Peppe Trotta per TRISTE©
Creare aspettativa, insinuare curiosità, costruire un fenomeno mediatico affidandosi a (neanche troppo) complesse operazioni di marketing è oggi una strategia ampiamente utilizzata in ambito discografico e ritrovarsi in dirittura d’arrivo davanti un prodotto discutibile, se non mediocre, è un rischio costante. Il famigerato hype non dipende comunque sempre e solo da chi vende, ma può essere ugualmente innescato da chi segue determinati flussi musicali e dimostrarsi non di rado perfettamente giustificato.
Le nuove uscite curate dalla Tanca Records – sub-label di Trovarobato, fondata e diretta da Jacopo Incani/Iosonouncane – si collocano a pieno titolo in questa seconda ottica, spinte dal gusto preminente per la piena libertà espressiva e l’esplorazione di linguaggi peculiari, se non innovativi, alla base delle scelte dell’etichetta. Dopo l’interessante esordio di Vieri Cervelli Montel dello scorso anno, tocca a Daniela Pes presentare la sua opera prima provando a non deludere le attese e possiamo dire fin da subito che l’obiettivo è stato pienamente raggiunto.

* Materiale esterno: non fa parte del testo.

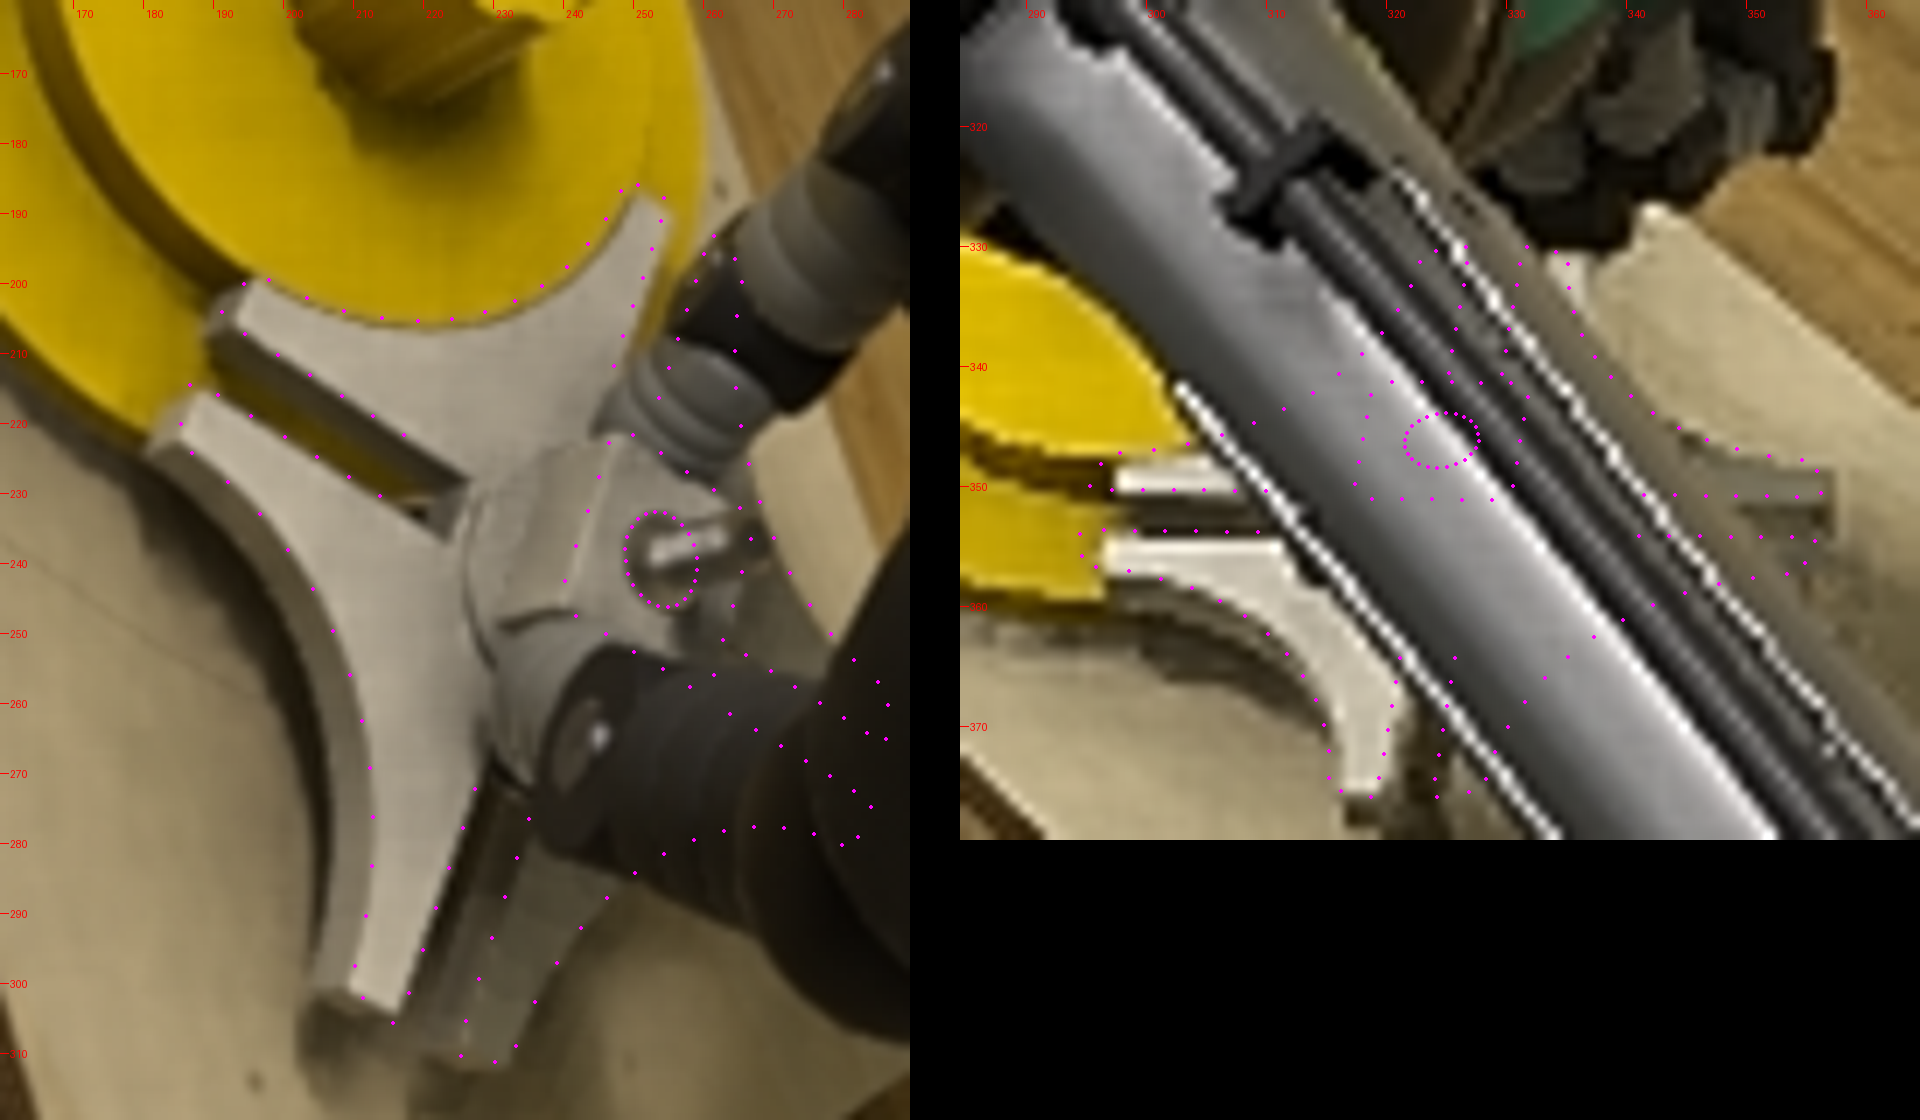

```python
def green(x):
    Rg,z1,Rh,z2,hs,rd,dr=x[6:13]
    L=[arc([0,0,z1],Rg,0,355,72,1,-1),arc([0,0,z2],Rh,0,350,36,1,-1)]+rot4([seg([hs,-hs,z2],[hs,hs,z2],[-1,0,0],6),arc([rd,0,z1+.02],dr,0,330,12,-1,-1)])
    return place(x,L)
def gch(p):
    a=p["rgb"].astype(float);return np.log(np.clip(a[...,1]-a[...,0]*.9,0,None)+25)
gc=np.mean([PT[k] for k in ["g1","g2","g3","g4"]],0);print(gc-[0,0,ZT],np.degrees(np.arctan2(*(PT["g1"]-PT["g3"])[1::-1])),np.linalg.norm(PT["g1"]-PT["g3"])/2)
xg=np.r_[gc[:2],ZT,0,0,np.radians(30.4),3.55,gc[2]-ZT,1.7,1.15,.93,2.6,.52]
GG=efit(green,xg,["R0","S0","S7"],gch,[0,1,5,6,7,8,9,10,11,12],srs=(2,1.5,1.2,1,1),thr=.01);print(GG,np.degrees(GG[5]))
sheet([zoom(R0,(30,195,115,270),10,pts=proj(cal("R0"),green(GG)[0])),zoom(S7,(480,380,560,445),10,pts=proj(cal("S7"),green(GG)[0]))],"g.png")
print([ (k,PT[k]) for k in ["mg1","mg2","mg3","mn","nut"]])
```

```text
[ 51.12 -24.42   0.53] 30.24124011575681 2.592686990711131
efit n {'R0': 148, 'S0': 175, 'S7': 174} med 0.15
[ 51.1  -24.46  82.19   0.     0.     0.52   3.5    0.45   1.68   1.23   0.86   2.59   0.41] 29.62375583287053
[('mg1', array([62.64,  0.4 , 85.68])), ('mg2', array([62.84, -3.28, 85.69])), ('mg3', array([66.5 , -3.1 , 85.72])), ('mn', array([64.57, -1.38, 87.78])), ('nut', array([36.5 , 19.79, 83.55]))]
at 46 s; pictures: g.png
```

Disco di debutto, ma tutt’altro che fase iniziale, Spira condensa anni di ricerca di un’artista giovane eppure già destinataria di diversi premi prestigiosi, condotta tra esperienze formative in ambito jazz, cantautorato e composizione elettronica.
Un album complesso e dalla gestazione lunga, fondato su sonorità distillate lentamente con la complicità fondamentale di Incani, coinvolto in qualità di mentore, regista e in parte sceneggiatore. Una presenza per certi versi ingombrante, di cui si avvertono distintamente le tracce lungo i poco meno quaranta minuti del lavoro.
Ad irradiarsi dalle trame proposte però è soprattutto il talento della musicista sarda, la sua attitudine ad interpolare sentori ancestrali e proiezioni avveniristiche, la capacità di fondere popolare ed elettronica costruendo un immaginario atmosferico nel quale si incontrano epoche e geografie distanti.
La volontà di affidarsi alla sola suggestione del suono ha determinato l’utilizzo della voce come mero strumento, spogliando le parole di ogni significato linguistico per ridurle a pura risonanza incastrata nella tessitura musicale per espanderne i confini, ulteriore punto di contatto con Ira di Iosonouncane la cui elaborazione non a caso è coeva a quella di Spira. L’insieme di queste istanze assume forme cangianti all’interno di ogni singola traccia, diventando nenia densa di rimandi etno (Ca Mira), progressione sintetica spinta da partiture ritmiche marcate (Illa Sera), scarna preghiera laica (Ora) ed elegia trascinante che si erge fino a toccare il cielo e commuovere nel profondo (Carme).
Il costante confronto tra estremi, tra antico e futuribile, terra e cosmo, luce ed ombra, trova il suo momento più alto nella fluttuazione mistica di Arca, mentre l’intero campionario proposto convive in virtuoso equilibrio in A Te Sola, dilatata coda dell’album che ne rappresenta perfetta sintesi e punto d’origine essendo il primo tassello per esso prodotto.
Frutto di riflessioni ponderate, di una tempistica lenta e una costruzione minuziosa, Spira si offre come un viaggio affascinante in un territorio emozionale avvolgente disegnato con il coraggio e l’ambizione che soltanto un’autrice prepotentemente visionaria sa regalare.